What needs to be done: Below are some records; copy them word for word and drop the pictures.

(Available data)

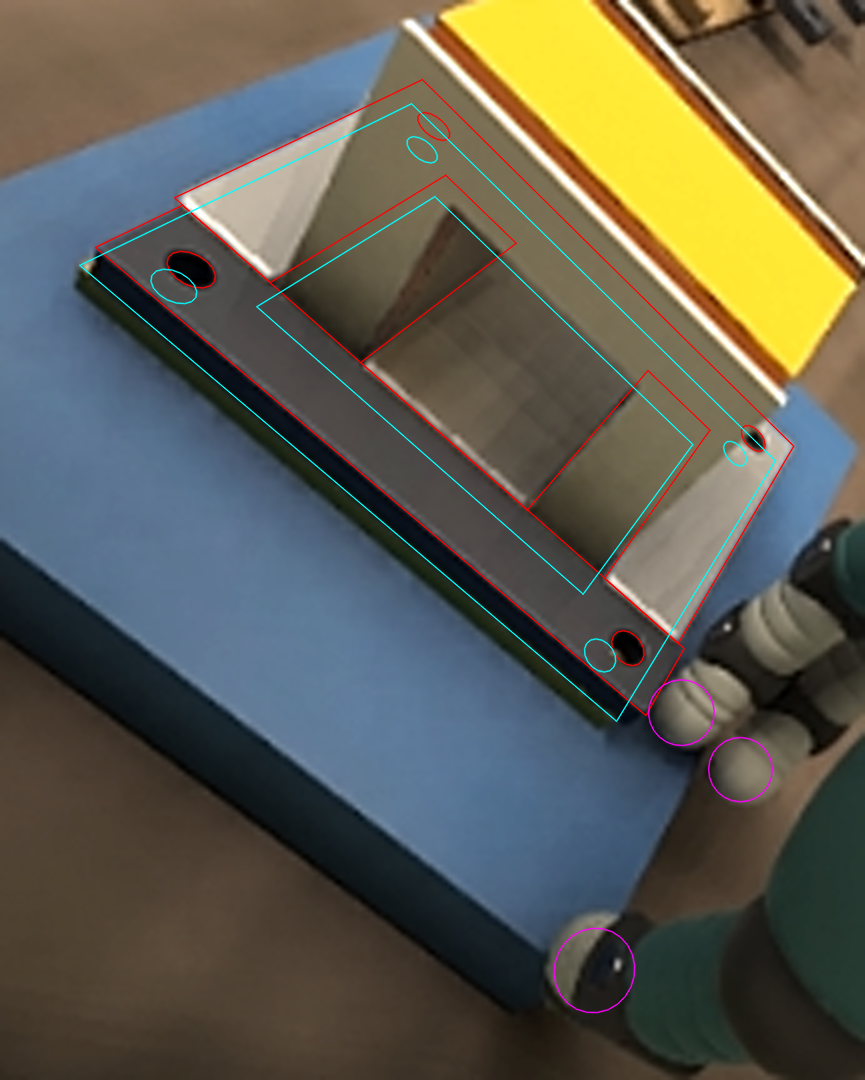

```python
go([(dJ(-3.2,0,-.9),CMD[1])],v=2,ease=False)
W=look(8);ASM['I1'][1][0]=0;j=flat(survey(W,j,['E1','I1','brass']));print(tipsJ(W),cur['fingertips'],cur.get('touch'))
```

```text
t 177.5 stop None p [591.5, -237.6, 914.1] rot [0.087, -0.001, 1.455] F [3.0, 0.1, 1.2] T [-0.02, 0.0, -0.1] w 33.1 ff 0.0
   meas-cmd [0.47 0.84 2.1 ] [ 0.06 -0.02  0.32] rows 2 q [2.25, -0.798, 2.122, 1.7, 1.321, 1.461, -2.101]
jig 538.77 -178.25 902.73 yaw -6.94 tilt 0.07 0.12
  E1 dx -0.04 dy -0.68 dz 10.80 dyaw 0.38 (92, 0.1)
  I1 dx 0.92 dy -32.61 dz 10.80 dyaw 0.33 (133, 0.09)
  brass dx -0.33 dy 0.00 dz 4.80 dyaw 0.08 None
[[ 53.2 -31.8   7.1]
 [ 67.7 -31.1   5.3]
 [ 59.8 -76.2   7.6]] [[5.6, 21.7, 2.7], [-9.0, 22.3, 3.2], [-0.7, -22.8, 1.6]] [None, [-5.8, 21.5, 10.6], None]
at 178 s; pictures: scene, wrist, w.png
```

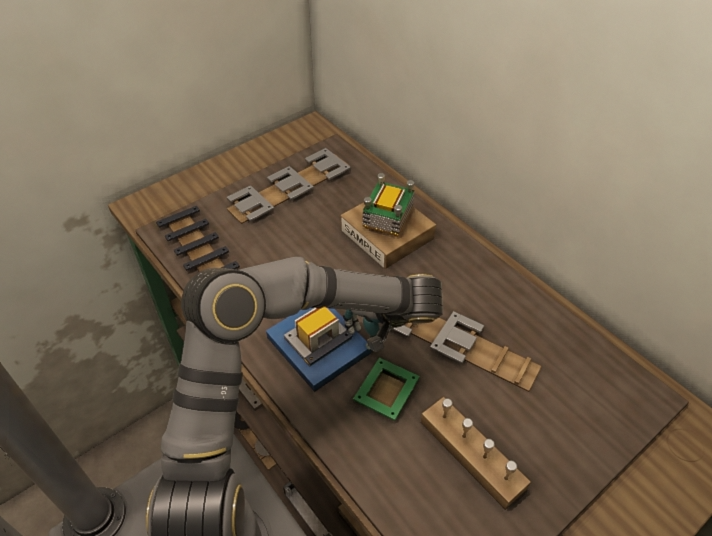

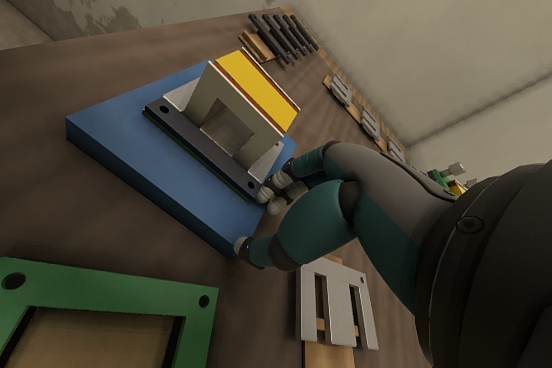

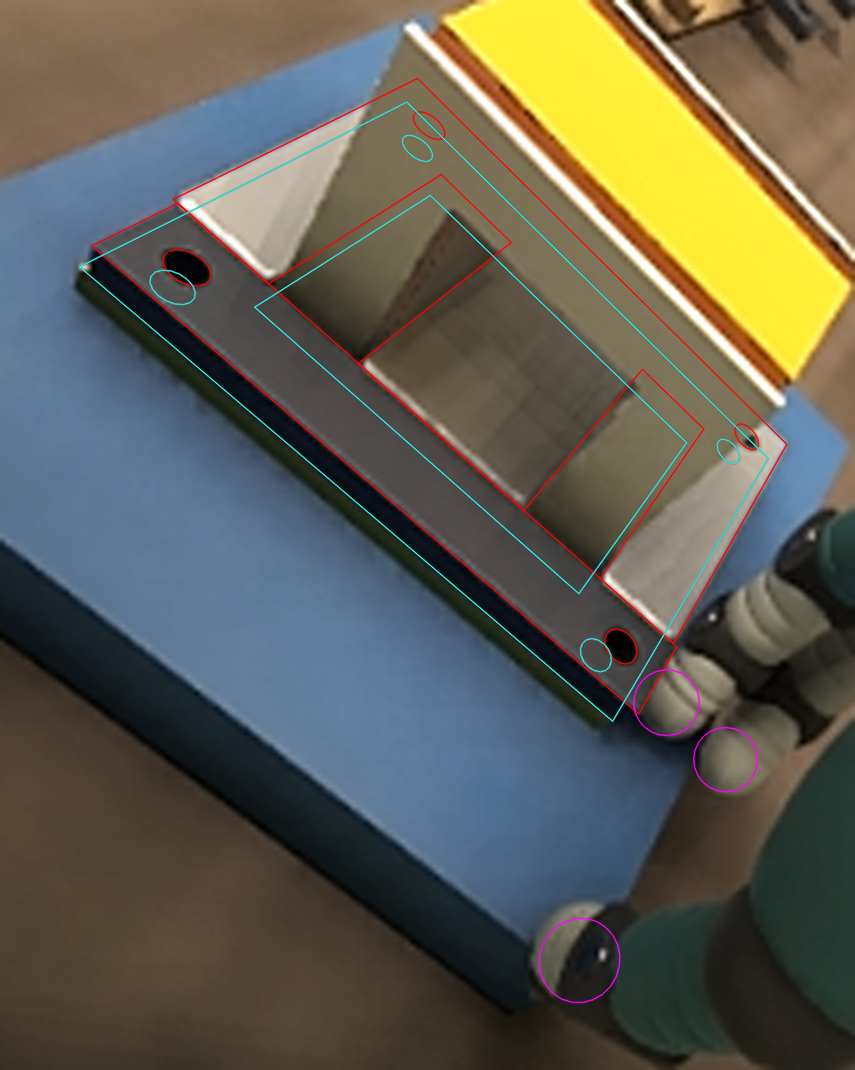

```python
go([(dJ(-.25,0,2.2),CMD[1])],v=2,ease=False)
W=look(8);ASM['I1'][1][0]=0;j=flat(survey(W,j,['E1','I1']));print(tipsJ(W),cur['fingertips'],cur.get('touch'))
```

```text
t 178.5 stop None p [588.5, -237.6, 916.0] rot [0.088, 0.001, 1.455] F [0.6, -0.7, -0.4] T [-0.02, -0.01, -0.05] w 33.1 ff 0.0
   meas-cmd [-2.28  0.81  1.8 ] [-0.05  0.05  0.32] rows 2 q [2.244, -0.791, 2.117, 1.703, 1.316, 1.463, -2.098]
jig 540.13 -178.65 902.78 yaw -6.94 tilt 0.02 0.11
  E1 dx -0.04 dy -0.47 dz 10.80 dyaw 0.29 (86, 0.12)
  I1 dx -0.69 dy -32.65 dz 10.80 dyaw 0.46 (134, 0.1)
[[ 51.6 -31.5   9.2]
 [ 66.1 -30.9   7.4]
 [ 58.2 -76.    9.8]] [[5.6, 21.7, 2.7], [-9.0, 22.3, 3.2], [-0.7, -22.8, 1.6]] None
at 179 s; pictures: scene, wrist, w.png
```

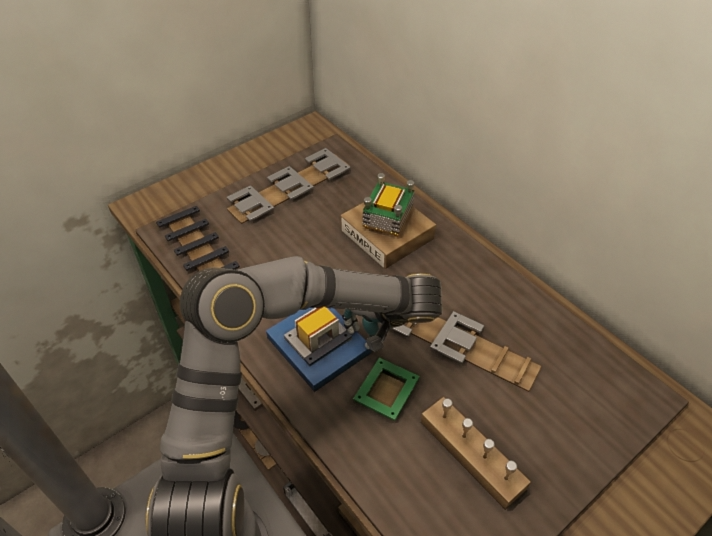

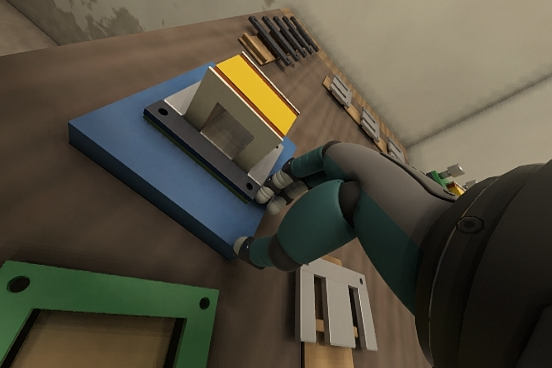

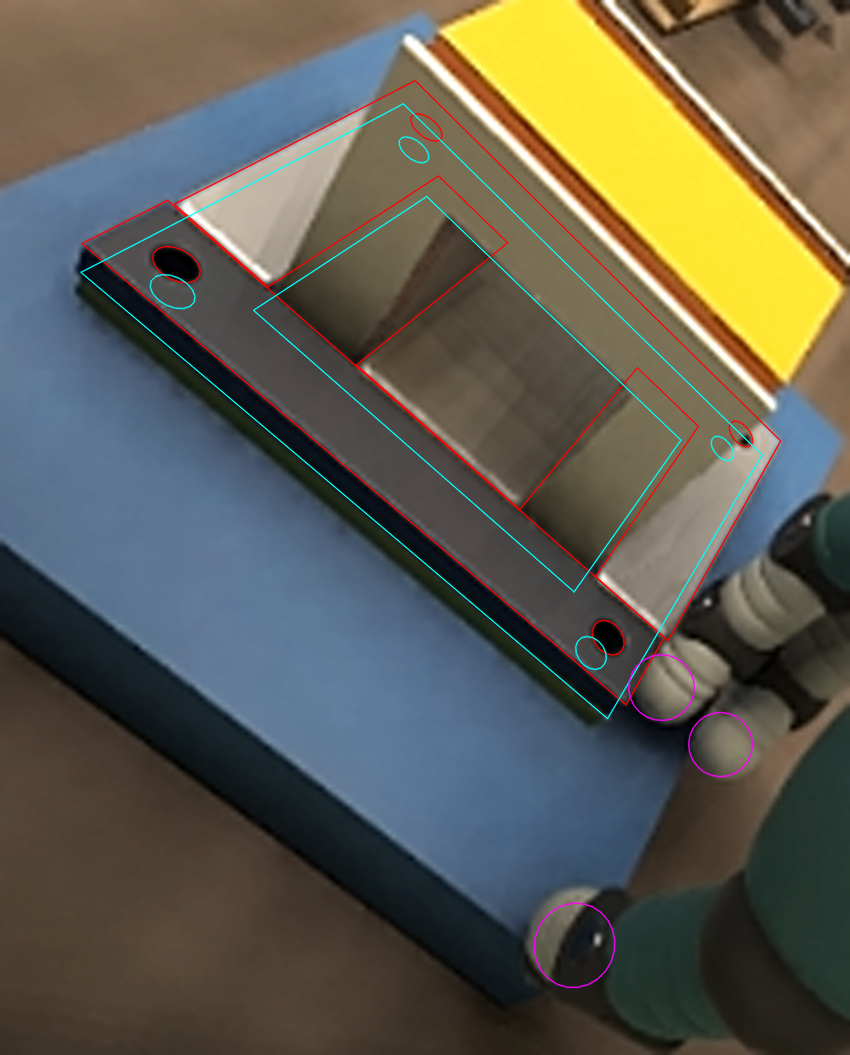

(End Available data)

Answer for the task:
```python
go([(dJ(-3.2,0,-.9),CMD[1])],v=2,ease=False)
W=look(8);ASM['I1'][1][0]=0;j=flat(survey(W,j,['E1','I1','brass']));print(tipsJ(W),cur['fingertips'],cur.get('touch'))
```

```text
t 177.5 stop None p [591.5, -237.6, 914.1] rot [0.087, -0.001, 1.455] F [3.0, 0.1, 1.2] T [-0.02, 0.0, -0.1] w 33.1 ff 0.0
   meas-cmd [0.47 0.84 2.1 ] [ 0.06 -0.02  0.32] rows 2 q [2.25, -0.798, 2.122, 1.7, 1.321, 1.461, -2.101]
jig 538.77 -178.25 902.73 yaw -6.94 tilt 0.07 0.12
  E1 dx -0.04 dy -0.68 dz 10.80 dyaw 0.38 (92, 0.1)
  I1 dx 0.92 dy -32.61 dz 10.80 dyaw 0.33 (133, 0.09)
  brass dx -0.33 dy 0.00 dz 4.80 dyaw 0.08 None
[[ 53.2 -31.8   7.1]
 [ 67.7 -31.1   5.3]
 [ 59.8 -76.2   7.6]] [[5.6, 21.7, 2.7], [-9.0, 22.3, 3.2], [-0.7, -22.8, 1.6]] [None, [-5.8, 21.5, 10.6], None]
at 178 s; pictures: scene, wrist, w.png
```




```python
go([(dJ(-.25,0,2.2),CMD[1])],v=2,ease=False)
W=look(8);ASM['I1'][1][0]=0;j=flat(survey(W,j,['E1','I1']));print(tipsJ(W),cur['fingertips'],cur.get('touch'))
```

```text
t 178.5 stop None p [588.5, -237.6, 916.0] rot [0.088, 0.001, 1.455] F [0.6, -0.7, -0.4] T [-0.02, -0.01, -0.05] w 33.1 ff 0.0
   meas-cmd [-2.28  0.81  1.8 ] [-0.05  0.05  0.32] rows 2 q [2.244, -0.791, 2.117, 1.703, 1.316, 1.463, -2.098]
jig 540.13 -178.65 902.78 yaw -6.94 tilt 0.02 0.11
  E1 dx -0.04 dy -0.47 dz 10.80 dyaw 0.29 (86, 0.12)
  I1 dx -0.69 dy -32.65 dz 10.80 dyaw 0.46 (134, 0.1)
[[ 51.6 -31.5   9.2]
 [ 66.1 -30.9   7.4]
 [ 58.2 -76.    9.8]] [[5.6, 21.7, 2.7], [-9.0, 22.3, 3.2], [-0.7, -22.8, 1.6]] None
at 179 s; pictures: scene, wrist, w.png
```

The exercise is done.